Joan could find nothing to say; the other girl's confidence had been so overpowering, it left her tongue-tied and stupid. Rose came back after a little silence and sat down opposite her again.
"I am sorry," she said, "I have talked you into a mood of black depression; never mind, perhaps you will have learnt something from it none the less. And meanwhile, things are going to be better for you; it is no loss having to leave Shamrock House, otherwise you might grow into the house as I have. You will have to see about getting a room to-morrow, and then if you can meet me in the afternoon, I will take you and introduce you to your job.
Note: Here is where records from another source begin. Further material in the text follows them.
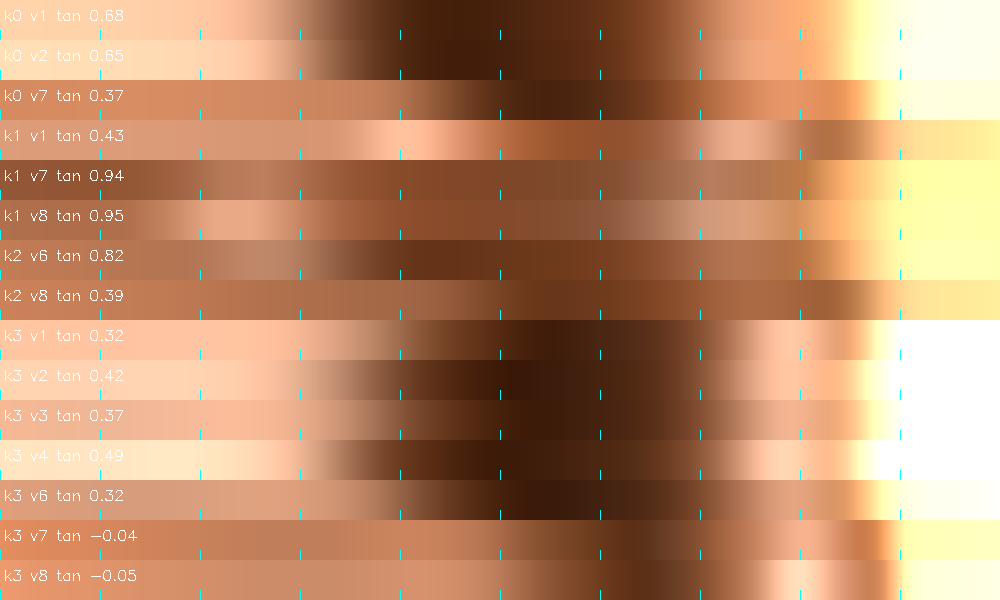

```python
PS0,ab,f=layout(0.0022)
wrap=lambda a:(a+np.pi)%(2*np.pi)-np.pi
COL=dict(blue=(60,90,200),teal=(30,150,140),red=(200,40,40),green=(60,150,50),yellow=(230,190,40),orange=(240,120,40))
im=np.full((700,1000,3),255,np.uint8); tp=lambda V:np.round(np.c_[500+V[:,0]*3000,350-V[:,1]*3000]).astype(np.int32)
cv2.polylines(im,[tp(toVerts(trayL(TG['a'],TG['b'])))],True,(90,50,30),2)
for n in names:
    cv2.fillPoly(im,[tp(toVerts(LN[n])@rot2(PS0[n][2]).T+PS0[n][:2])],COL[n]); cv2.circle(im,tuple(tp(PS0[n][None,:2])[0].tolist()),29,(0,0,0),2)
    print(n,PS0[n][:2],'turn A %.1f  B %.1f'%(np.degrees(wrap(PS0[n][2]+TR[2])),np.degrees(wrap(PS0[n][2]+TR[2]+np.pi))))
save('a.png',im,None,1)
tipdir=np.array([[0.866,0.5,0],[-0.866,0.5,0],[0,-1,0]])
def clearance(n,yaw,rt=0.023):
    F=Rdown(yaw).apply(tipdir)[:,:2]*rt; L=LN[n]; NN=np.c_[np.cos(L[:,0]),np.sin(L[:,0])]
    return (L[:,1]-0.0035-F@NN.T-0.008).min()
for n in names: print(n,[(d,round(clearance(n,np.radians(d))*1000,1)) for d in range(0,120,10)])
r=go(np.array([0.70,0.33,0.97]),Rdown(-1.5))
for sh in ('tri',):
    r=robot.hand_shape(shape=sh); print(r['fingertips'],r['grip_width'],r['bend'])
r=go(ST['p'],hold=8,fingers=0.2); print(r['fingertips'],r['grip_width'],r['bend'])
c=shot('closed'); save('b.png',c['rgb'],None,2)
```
It is quite a nice one, I hope you will like it."
Joan stood up. "I don't know what to say," she began; "you--oh, if only we could wipe out the past," she flamed into sudden rebellion, "and start afresh."
Rose laughed. "I don't know about that," she said--the inevitable cigarette was in her mouth again--"_I_ for one would be very unwilling to lose a wisdom which has been so dearly bought."
CHAPTER XV
"No one has any more right to go about unhappy than he has to go about ill bred."
R. L. STEVENSON.
Joan was not to start her new work till the following Monday. She was to be typist--her first real post filled her with some degree of self-conscious pride--to the Editor of the _Evening Herald_. Rose had herself worked on the paper some years ago and was a friend of the Editor's.
"I want you to give a girl I know a chance, Mr. Strangman," she had pleaded; "she is clever and well-educated, but she needs experience.
Take her, there is a good man, while your slack time is on, and she will be game for anything when you get busy again."
Mr. Strangman twisted long nervous fingers into strange positions.